Biochemical lesions in copper-deficient rats caused by secondary iron deficiency. Derangement of protein synthesis and impairment of energy metabolism

Abstract

Severe Cu deficiency was induced in rats by rearing nursing dams and their offsprings on a semisynthetic diet comprising all the requisite nutrients and trace metals except Cu. The Cu-deprived rats exhibited growth retardation, severe anemia, loss of ceruloplasmin, decrease of cytochrome oxidase, accumulation of salt-soluble collagen and a drastic decrease in Fe in plasma and liver. Apart from these characteristic signs of deficiency, a marked inhibition of protein synthesis occurred in vivo and in cell free liver preparations. The curtailed ability to carry out endogenously coded amino acid incorporation into protein contrasted with the unimpaired poly(U)-acid-directed phenylalanine polymerization. This inhibition pattern and the attendant disaggregation of the liver polyribosomes, suggested that the primary biosynthetic lesion was located at the stage of peptide-chain initiation.

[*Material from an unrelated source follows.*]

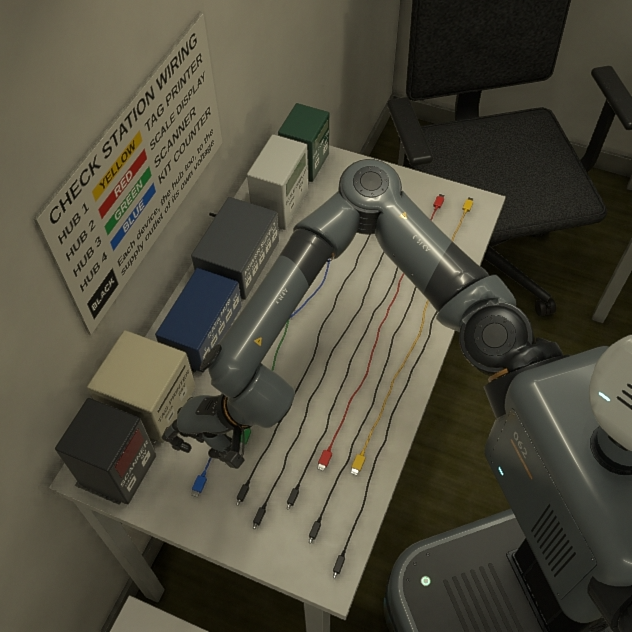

There was a pronounced depletion of the hepatic ATP content associated with a parallel depression of mitochondrial respiration and an enhancement of ATPase activity. Supplementation of the Cu-deficient diet with a 2- to 4-fold excess of Fe (relative to the standard diet) prevented growth retardation and anemia and restored normal energy metabolism and unimpaired protein-synthesizing capacity. These disturbances were primarily determined by the secondary Fe deficiency; similar alterations occurred in rats maintained on a Cu-sufficient but Fe deficient diet. The Fe-fortified diet failed to reverse the other signs of Cu deficiency, i.e., the loss of ceruloplasmin, the diminished rate of cytochrome oxidase and the increase of soluble collagen. The interrelations between the various biochemical lesions induced by deprivation of Cu or Fe are discussed and the possible role of ATP depletion in determining the derangement of protein synthesis is considered.